During this time, the informal challenge isn’t just attending the parties and celebrations, but also managing the physical toll from daily high-calorie food and alcohol consumption, along with the inevitable weight gain. The 'marathon' aspect of Guadalupe-Reyes is playful and lighthearted, highlighting the social essence of the season. It's a time when friends and family come together for meals, parties, and celebrations. This Marathon is not part of the Mexican Folklore; it is merely a pop-culture activity.

The concept originated from 'Guadalupe-Reyes,' the name of a 1990s police initiative aimed at reducing alcohol consumption and driving under the influence, along with ensuring the safety of the millions of pilgrims who travel during December.

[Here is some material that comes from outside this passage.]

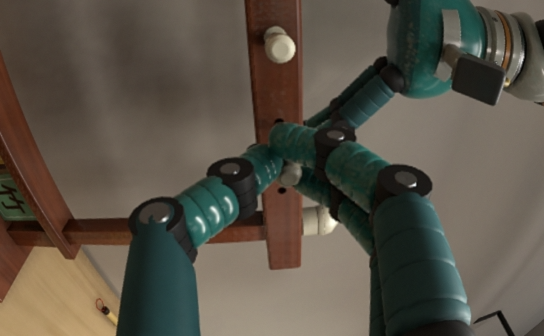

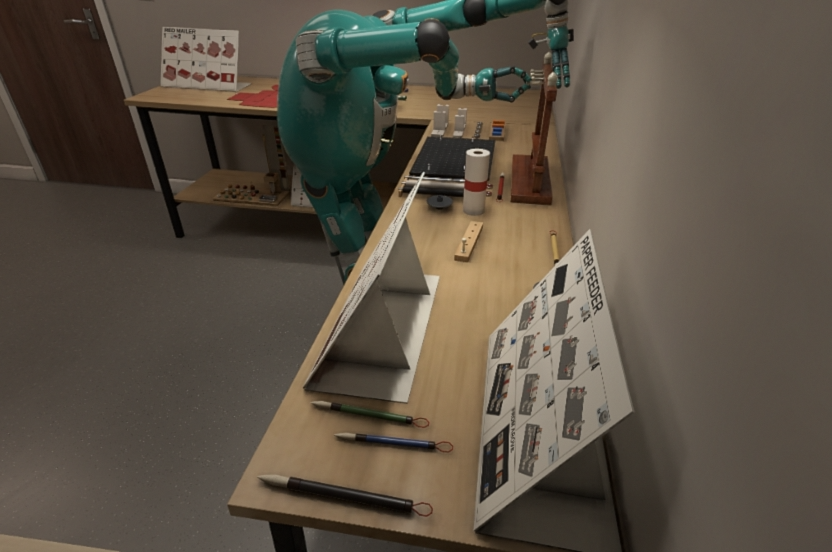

The celebrations linked together by the Guadalupe-Reyes Marathon are:

- December 12: Day of the Virgin of Guadalupe.
- Every evening from December 16 to December 24: The nine Posadas parties.
- December 24: Last posada and Christmas Eve (Nochebuena).
- December 25: Christmas
- December 28: Holy Innocent's day, akin to April Fool’s Day, which in Mexico is remembered playing practical jokes.
- December 31: New Year's Eve
- January 1: New Year's Day
- January 6: Day of the Epiphany or Three Wise Men ("Reyes Magos")

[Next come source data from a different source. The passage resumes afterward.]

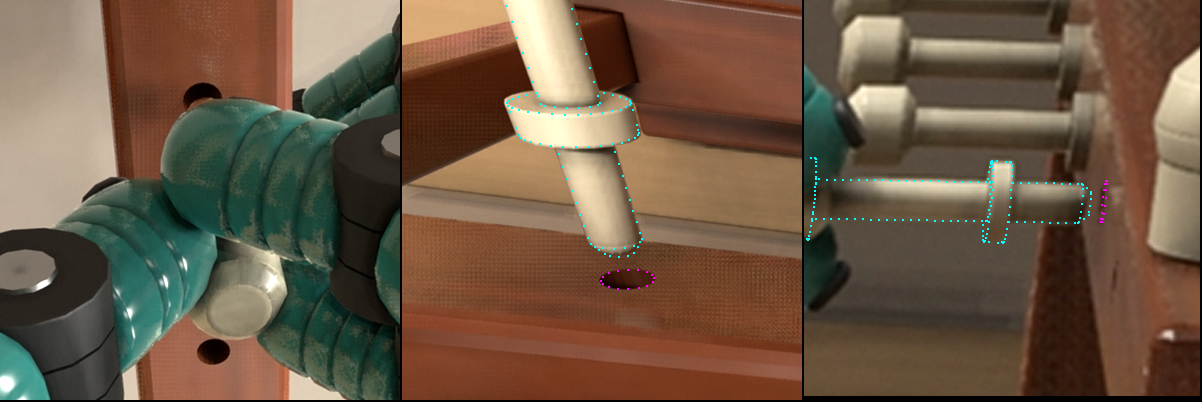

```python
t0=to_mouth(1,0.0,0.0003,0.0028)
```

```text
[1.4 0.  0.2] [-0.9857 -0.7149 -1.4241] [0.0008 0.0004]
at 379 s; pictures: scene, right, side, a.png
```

The last celebration of the season is Candlemas (Day of Candelaria) on February 2. In Mexico, this festivity is linked to the feast of the Magi on January 6 by the traditional rosca de reyes. It is also common to celebrate consuming the traditional atole and tamales. However, being almost a month away from all the celebrations that happen in late December and early January, it is usually excluded from the "Marathon".

The 2019 Netflix film Guadalupe Reyes is based on two friends trying to party every day for the whole Guadalupe-Reyes season.

Since the late 2010s, the concept has gained popularity in other countries, such as Guatemala. Common celebrations include consuming alcoholic beverages daily leading up to a mass celebration on the last day of the festival.